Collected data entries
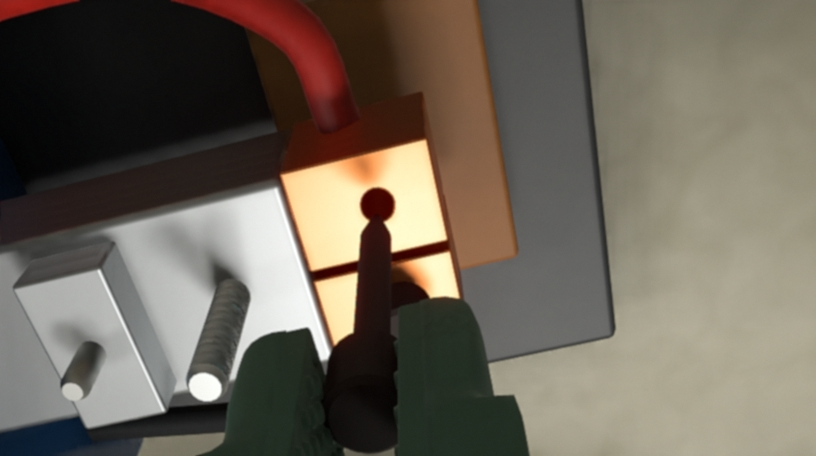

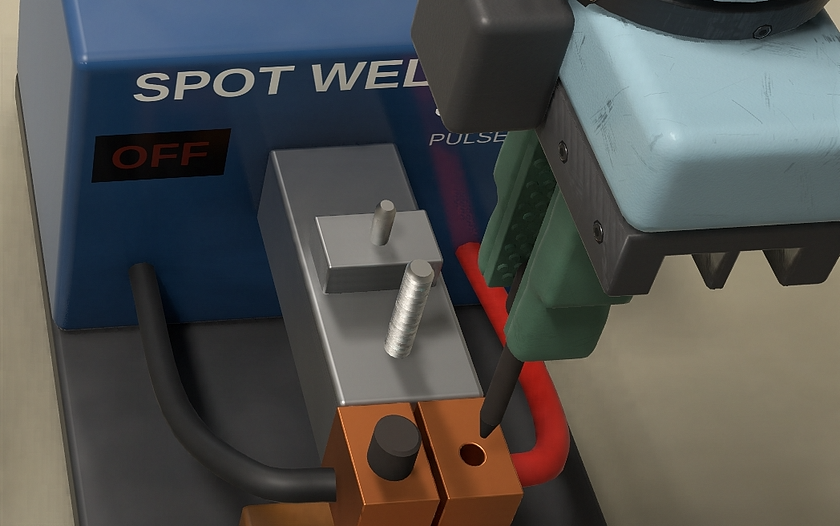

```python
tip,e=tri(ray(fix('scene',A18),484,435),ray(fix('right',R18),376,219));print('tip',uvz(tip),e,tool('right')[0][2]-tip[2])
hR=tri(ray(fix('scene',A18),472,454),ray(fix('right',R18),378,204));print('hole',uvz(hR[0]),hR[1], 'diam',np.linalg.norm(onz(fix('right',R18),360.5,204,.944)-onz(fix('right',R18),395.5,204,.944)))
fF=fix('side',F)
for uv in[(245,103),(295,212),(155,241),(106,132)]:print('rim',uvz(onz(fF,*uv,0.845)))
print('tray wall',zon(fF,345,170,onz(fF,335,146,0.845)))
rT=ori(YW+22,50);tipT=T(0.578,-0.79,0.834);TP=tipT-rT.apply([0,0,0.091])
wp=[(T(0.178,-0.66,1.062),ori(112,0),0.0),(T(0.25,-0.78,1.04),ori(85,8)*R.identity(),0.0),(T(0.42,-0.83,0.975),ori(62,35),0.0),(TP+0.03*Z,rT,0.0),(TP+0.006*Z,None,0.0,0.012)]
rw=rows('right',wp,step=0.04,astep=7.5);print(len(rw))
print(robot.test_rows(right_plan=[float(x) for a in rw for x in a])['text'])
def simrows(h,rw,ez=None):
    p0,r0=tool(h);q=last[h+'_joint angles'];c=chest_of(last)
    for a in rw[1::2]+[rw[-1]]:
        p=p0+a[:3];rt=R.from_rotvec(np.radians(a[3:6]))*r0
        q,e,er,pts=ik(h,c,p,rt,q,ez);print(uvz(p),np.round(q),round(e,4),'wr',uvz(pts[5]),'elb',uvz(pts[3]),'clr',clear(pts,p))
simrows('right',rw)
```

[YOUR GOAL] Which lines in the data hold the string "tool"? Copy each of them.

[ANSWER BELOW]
tip,e=tri(ray(fix('scene',A18),484,435),ray(fix('right',R18),376,219));print('tip',uvz(tip),e,tool('right')[0][2]-tip[2])
    p0,r0=tool(h);q=last[h+'_joint angles'];c=chest_of(last)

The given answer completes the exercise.